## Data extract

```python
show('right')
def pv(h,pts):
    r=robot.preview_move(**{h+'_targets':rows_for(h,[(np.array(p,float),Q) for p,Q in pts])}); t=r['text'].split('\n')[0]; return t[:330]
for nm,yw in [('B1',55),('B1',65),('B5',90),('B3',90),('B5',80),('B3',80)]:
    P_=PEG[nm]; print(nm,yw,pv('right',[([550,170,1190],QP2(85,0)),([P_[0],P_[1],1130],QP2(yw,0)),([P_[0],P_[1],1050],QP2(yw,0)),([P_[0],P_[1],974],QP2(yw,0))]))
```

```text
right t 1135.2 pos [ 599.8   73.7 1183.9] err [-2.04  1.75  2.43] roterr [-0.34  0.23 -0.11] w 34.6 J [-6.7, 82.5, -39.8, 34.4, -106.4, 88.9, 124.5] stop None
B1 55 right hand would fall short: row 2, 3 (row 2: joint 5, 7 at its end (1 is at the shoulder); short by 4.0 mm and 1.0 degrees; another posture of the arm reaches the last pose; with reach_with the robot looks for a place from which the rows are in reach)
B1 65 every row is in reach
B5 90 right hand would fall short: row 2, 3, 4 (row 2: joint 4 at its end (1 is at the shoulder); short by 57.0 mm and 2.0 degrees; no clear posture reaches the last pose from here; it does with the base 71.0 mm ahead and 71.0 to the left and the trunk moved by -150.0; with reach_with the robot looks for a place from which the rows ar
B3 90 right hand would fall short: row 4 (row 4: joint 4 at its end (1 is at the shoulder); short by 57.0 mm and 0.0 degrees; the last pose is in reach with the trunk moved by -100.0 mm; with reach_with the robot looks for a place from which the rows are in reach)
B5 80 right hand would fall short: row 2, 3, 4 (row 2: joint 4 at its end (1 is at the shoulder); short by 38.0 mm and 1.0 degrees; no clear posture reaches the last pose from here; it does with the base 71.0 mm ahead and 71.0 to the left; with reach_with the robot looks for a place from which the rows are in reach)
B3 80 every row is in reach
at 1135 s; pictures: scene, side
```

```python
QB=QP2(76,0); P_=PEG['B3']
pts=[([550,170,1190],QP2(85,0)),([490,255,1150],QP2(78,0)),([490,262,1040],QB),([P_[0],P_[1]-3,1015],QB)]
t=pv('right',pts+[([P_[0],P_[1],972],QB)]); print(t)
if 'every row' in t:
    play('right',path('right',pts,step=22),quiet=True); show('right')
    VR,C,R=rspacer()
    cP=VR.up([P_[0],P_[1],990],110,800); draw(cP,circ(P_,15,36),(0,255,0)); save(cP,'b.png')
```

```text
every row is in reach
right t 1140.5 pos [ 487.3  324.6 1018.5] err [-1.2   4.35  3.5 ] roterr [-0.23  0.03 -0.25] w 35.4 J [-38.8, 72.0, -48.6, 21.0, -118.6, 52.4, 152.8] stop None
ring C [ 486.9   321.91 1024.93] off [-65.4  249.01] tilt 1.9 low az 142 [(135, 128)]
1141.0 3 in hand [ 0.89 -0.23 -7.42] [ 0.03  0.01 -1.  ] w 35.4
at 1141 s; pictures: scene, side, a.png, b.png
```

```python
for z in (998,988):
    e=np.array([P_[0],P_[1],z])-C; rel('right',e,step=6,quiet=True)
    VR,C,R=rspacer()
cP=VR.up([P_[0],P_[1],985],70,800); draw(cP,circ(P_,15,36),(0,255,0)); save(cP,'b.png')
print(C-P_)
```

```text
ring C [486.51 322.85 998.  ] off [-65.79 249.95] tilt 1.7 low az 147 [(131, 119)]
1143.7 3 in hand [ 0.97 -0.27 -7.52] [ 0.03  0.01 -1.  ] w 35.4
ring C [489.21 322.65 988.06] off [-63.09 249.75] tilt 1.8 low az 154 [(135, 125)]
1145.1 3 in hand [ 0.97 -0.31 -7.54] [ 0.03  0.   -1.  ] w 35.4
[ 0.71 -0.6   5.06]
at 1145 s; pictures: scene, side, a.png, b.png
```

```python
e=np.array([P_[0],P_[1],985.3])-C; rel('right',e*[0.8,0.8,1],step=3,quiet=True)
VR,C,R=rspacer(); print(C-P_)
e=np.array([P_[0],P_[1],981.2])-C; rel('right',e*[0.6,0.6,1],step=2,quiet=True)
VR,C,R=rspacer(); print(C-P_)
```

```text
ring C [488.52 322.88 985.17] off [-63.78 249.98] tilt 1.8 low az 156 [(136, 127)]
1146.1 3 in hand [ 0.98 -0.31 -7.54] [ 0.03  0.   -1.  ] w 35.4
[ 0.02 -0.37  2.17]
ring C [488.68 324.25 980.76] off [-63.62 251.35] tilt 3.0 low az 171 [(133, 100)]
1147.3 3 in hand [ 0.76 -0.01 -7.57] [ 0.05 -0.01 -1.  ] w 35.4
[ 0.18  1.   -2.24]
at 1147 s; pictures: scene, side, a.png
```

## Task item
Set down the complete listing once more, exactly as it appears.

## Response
```python
show('right')
def pv(h,pts):
    r=robot.preview_move(**{h+'_targets':rows_for(h,[(np.array(p,float),Q) for p,Q in pts])}); t=r['text'].split('\n')[0]; return t[:330]
for nm,yw in [('B1',55),('B1',65),('B5',90),('B3',90),('B5',80),('B3',80)]:
    P_=PEG[nm]; print(nm,yw,pv('right',[([550,170,1190],QP2(85,0)),([P_[0],P_[1],1130],QP2(yw,0)),([P_[0],P_[1],1050],QP2(yw,0)),([P_[0],P_[1],974],QP2(yw,0))]))
```

```text
right t 1135.2 pos [ 599.8   73.7 1183.9] err [-2.04  1.75  2.43] roterr [-0.34  0.23 -0.11] w 34.6 J [-6.7, 82.5, -39.8, 34.4, -106.4, 88.9, 124.5] stop None
B1 55 right hand would fall short: row 2, 3 (row 2: joint 5, 7 at its end (1 is at the shoulder); short by 4.0 mm and 1.0 degrees; another posture of the arm reaches the last pose; with reach_with the robot looks for a place from which the rows are in reach)
B1 65 every row is in reach
B5 90 right hand would fall short: row 2, 3, 4 (row 2: joint 4 at its end (1 is at the shoulder); short by 57.0 mm and 2.0 degrees; no clear posture reaches the last pose from here; it does with the base 71.0 mm ahead and 71.0 to the left and the trunk moved by -150.0; with reach_with the robot looks for a place from which the rows ar
B3 90 right hand would fall short: row 4 (row 4: joint 4 at its end (1 is at the shoulder); short by 57.0 mm and 0.0 degrees; the last pose is in reach with the trunk moved by -100.0 mm; with reach_with the robot looks for a place from which the rows are in reach)
B5 80 right hand would fall short: row 2, 3, 4 (row 2: joint 4 at its end (1 is at the shoulder); short by 38.0 mm and 1.0 degrees; no clear posture reaches the last pose from here; it does with the base 71.0 mm ahead and 71.0 to the left; with reach_with the robot looks for a place from which the rows are in reach)
B3 80 every row is in reach
at 1135 s; pictures: scene, side
```

```python
QB=QP2(76,0); P_=PEG['B3']
pts=[([550,170,1190],QP2(85,0)),([490,255,1150],QP2(78,0)),([490,262,1040],QB),([P_[0],P_[1]-3,1015],QB)]
t=pv('right',pts+[([P_[0],P_[1],972],QB)]); print(t)
if 'every row' in t:
    play('right',path('right',pts,step=22),quiet=True); show('right')
    VR,C,R=rspacer()
    cP=VR.up([P_[0],P_[1],990],110,800); draw(cP,circ(P_,15,36),(0,255,0)); save(cP,'b.png')
```

```text
every row is in reach
right t 1140.5 pos [ 487.3  324.6 1018.5] err [-1.2   4.35  3.5 ] roterr [-0.23  0.03 -0.25] w 35.4 J [-38.8, 72.0, -48.6, 21.0, -118.6, 52.4, 152.8] stop None
ring C [ 486.9   321.91 1024.93] off [-65.4  249.01] tilt 1.9 low az 142 [(135, 128)]
1141.0 3 in hand [ 0.89 -0.23 -7.42] [ 0.03  0.01 -1.  ] w 35.4
at 1141 s; pictures: scene, side, a.png, b.png
```

```python
for z in (998,988):
    e=np.array([P_[0],P_[1],z])-C; rel('right',e,step=6,quiet=True)
    VR,C,R=rspacer()
cP=VR.up([P_[0],P_[1],985],70,800); draw(cP,circ(P_,15,36),(0,255,0)); save(cP,'b.png')
print(C-P_)
```

```text
ring C [486.51 322.85 998.  ] off [-65.79 249.95] tilt 1.7 low az 147 [(131, 119)]
1143.7 3 in hand [ 0.97 -0.27 -7.52] [ 0.03  0.01 -1.  ] w 35.4
ring C [489.21 322.65 988.06] off [-63.09 249.75] tilt 1.8 low az 154 [(135, 125)]
1145.1 3 in hand [ 0.97 -0.31 -7.54] [ 0.03  0.   -1.  ] w 35.4
[ 0.71 -0.6   5.06]
at 1145 s; pictures: scene, side, a.png, b.png
```

```python
e=np.array([P_[0],P_[1],985.3])-C; rel('right',e*[0.8,0.8,1],step=3,quiet=True)
VR,C,R=rspacer(); print(C-P_)
e=np.array([P_[0],P_[1],981.2])-C; rel('right',e*[0.6,0.6,1],step=2,quiet=True)
VR,C,R=rspacer(); print(C-P_)
```

```text
ring C [488.52 322.88 985.17] off [-63.78 249.98] tilt 1.8 low az 156 [(136, 127)]
1146.1 3 in hand [ 0.98 -0.31 -7.54] [ 0.03  0.   -1.  ] w 35.4
[ 0.02 -0.37  2.17]
ring C [488.68 324.25 980.76] off [-63.62 251.35] tilt 3.0 low az 171 [(133, 100)]
1147.3 3 in hand [ 0.76 -0.01 -7.57] [ 0.05 -0.01 -1.  ] w 35.4
[ 0.18  1.   -2.24]
at 1147 s; pictures: scene, side, a.png
```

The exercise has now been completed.